The film excels in small moments. Suri delivers a terrific performance as the confused Sam making sense of her identity, working to show her parents that, growing up in the West, it’s impossible to not be touched by the culture, it’s impossible to not exist at the intersection of her two cultures. Samidha’s characterization is unique, and she cuts a compelling final girl who realizes that only she carries the answers to the puzzle of her identity, to the quelling of her shame, ultimately the ability to destroy the monster that hounds her. Suri’s Sam is a brilliant anchor in this film that, along with the film’s introduction of a previously-unexplored mythos, crafts an interesting tale.

That being said, this film does lack a personality. It’s a pitfall that many immigrant stories unfortunately fall into, that of attempting to encapsulate every aspect of the immigrant experience so that nothing gets left out. In attempting to solve the issue of the monster at its core, It Lives Inside often tries to cover all its bases when it comes to the immigrant experience — the monster feeds off shame, but it also feeds off loneliness, it also feeds off anger; all emotions that it then requires of Samidha that she work to massage, to solve, meaning the action often gets distracted from the horror of the monster. 

For example, Samidha and Tamira stop being friends because of Samidha’s shame, and the film focuses on this in the same breath as it focuses on Samidha’s relationship with her mother, which is also fraught because of shame. The film tries to solve the complexities of all these various relationships not by realizing that they are rooted in shame, but by trying to assuage the varied feelings (which shame actually has led to) that caused Samidha to feel this way. The film doesn’t work to root and locate Samidha’s motivations in shame, which the monster feeds off of, and this is why it lacks a personality. 

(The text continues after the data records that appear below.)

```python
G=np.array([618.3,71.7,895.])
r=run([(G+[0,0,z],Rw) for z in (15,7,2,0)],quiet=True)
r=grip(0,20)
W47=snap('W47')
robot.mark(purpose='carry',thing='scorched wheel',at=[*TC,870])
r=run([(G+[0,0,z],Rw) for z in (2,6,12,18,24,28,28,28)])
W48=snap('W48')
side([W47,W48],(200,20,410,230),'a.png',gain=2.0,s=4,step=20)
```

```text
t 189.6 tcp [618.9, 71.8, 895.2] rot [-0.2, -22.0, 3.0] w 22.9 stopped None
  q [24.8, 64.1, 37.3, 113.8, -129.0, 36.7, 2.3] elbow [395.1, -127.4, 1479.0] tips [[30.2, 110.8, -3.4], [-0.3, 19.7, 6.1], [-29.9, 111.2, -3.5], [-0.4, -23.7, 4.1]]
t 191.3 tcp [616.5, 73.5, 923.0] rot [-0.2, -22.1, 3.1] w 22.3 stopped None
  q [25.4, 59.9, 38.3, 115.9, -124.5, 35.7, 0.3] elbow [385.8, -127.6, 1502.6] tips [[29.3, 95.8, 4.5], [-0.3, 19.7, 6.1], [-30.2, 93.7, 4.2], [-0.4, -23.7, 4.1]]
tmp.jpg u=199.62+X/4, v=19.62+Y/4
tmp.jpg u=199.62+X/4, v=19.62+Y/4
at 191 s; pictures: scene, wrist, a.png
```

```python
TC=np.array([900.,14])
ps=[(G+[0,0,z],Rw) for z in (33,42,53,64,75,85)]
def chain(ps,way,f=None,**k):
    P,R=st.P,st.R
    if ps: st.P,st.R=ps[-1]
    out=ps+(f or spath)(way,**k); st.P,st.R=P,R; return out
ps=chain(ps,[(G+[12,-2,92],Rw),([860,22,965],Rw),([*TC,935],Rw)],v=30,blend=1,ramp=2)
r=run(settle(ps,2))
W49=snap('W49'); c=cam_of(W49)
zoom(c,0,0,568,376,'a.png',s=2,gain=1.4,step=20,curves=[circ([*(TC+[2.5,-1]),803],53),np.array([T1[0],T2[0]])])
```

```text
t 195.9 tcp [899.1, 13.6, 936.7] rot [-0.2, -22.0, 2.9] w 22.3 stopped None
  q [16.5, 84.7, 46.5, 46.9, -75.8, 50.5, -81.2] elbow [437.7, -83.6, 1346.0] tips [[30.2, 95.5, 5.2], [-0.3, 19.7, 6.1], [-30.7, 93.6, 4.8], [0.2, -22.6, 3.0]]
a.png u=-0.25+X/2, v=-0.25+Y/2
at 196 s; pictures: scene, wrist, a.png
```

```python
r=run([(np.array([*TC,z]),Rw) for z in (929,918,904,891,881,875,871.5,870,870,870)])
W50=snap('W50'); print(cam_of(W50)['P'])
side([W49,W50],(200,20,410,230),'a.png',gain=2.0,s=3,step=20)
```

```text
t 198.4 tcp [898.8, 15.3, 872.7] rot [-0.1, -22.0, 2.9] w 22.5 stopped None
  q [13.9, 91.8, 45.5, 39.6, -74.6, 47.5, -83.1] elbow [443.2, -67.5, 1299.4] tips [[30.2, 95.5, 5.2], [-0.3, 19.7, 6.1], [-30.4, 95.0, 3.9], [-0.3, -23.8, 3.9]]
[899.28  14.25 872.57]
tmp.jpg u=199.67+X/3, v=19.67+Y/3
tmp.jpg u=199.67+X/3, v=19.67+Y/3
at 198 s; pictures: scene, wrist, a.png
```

The film frames Samidha as someone who feels ashamed of her identity, as someone running from it and toward whiteness; instead of exploring this shame, hewing to it wholeheartedly and meaningfully, instead of diving into the contours of shame and roving over and through its dark and contorting ways, the film instead and hastily, nearly superficially, covers all of the other feelings shame leads to, leading to a rushed atmosphere. For the casual viewer, it doesn’t seem clear exactly what the monster is feeding off of. A lack of personality ultimately distracts from the protagonist and her battle against the monster, from the monster itself. 

The effect of this amorphousness is that there are moments in the film where we seem to lose the plot, we seem to lose sight of the monster, what its motivations are, and what needs to be done to destroy it. The effect of the film’s attempts to explore all the other quagmires that shame leads to, instead of focusing on its unique complexities and the way it coils within a person, is that the film loses its heft, becomes less a horror and more a coming of age tale.

Still, and though this film is rough around the edges, it does present certain horror elements that enrich the genre, which opens up avenues for further explorations of rich folklore and mythos that Western horror has direly neglected. This film serves as a great bedrock and inspiration for future horrors about the immigrant experience.